La globalización y la fuerte competencia que existe en los diversos sectores y mercados. La innovación, desarrollada por la tecnología en evolución constante. Los cambios, provocados por el entorno, cada vez más frecuentes y turbulentos, impactan en la estructura de las organizaciones creando la necesidad, apremiante, de desarrollar competencias para obtener los resultados que las organizaciones necesitan.

 

Las competencias blandas, están relacionadas con la manera en que interactuamos con otras personas y con nosotros mismos, en cómo nos comunicamos y relacionamos con los demás. Son afines con las cualidades personales y la identidad de cada individuo.

 

James y James (2004) concuerdan en que las “habilidades blandas” son un conjunto de cualidades personales como: comunicación, liderazgo, servicio al cliente, resolución de problemas, trabajo en equipo, que permiten a los individuos tener éxito en el mercado laboral y promover su carrera.

 

Mónica Flores, presidenta en Latinoamérica de Manpower Group, en el foro de Recursos Humanos de American Chamber of Commerce de Monterrey, en noviembre de 2020, presentó una investigación de las habilidades más demandadas por las organizaciones:

 

1. Comunicación

2. Priorización

3. Adaptabilidad

4. Iniciativa

5. Integridad

6. Pensamiento analítico

7. Construcción de relaciones

8. Empatía

9. Coaching

10. Resiliencia

 

Como se puede apreciar, la mayoría son competencias blandas.

El objetivo del presente artículo consiste en transmitir, una manera efectiva para el desarrollo de las competencias blandas, consiste en utilizar el proceso de coaching combinado con la Programación Neurolingüística creada por John Grinder y Richard Bandler.

 

El coaching, es un proceso de acompañamiento donde el cliente decide el objetivo que quiere lograr y la forma de cómo lograrlo.
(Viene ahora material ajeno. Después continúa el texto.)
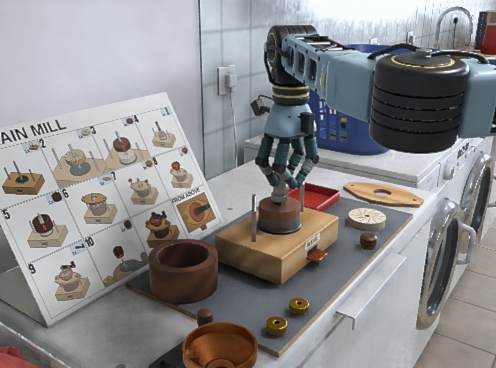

El coach con preguntas poderosas, técnicas y ejercicios, le facilita al coacheé, la eliminación de obstáculos, que impiden el logro de los objetivos propuestos. En este proceso reflexivo, el cliente se hace consciente de sus fortalezas, sus áreas de oportunidad, y define las estrategias para obtener los cambios requeridos en el logro de los resultados deseados.

 

La Programación Neurolingüística la define Joseph O´Connor y Seymour (2005) como: El arte y la ciencia de la excelencia personal, arte porque cada uno da su toque único, y ciencia porque hay un método y un proceso para descubrir los modelos empleados por los individuos sobresalientes.  

 

Las habilidades, herramientas y ejercicios que tiene la PNL, le dan sustento al proceso de coaching proporcionándole poder a los clientes para generar los cambios que desean. La PNL, ayuda a establecer las metas bien formadas, capacidad para promover procesos hacia la excelencia, con estados emocionales, y con los recursos internos del cliente. También, se utilizan cambios de posiciones perceptuales para que el coacheé obtenga distintas perspectivas para distintos aprendizajes, y retroalimentación que compromete al cliente a realizar las acciones propuestas.

 

La PNL, provoca el aprendizaje y cambios, tanto, en qué competencias desarrollar, y en el cómo desarrollarlas; el coacheé aprende a comunicase, a relacionarse mejor con los demás y consigo mismo; desarrollando su inteligencia emocional.

 

En síntesis, coaching con PNL, es una excelente combinación.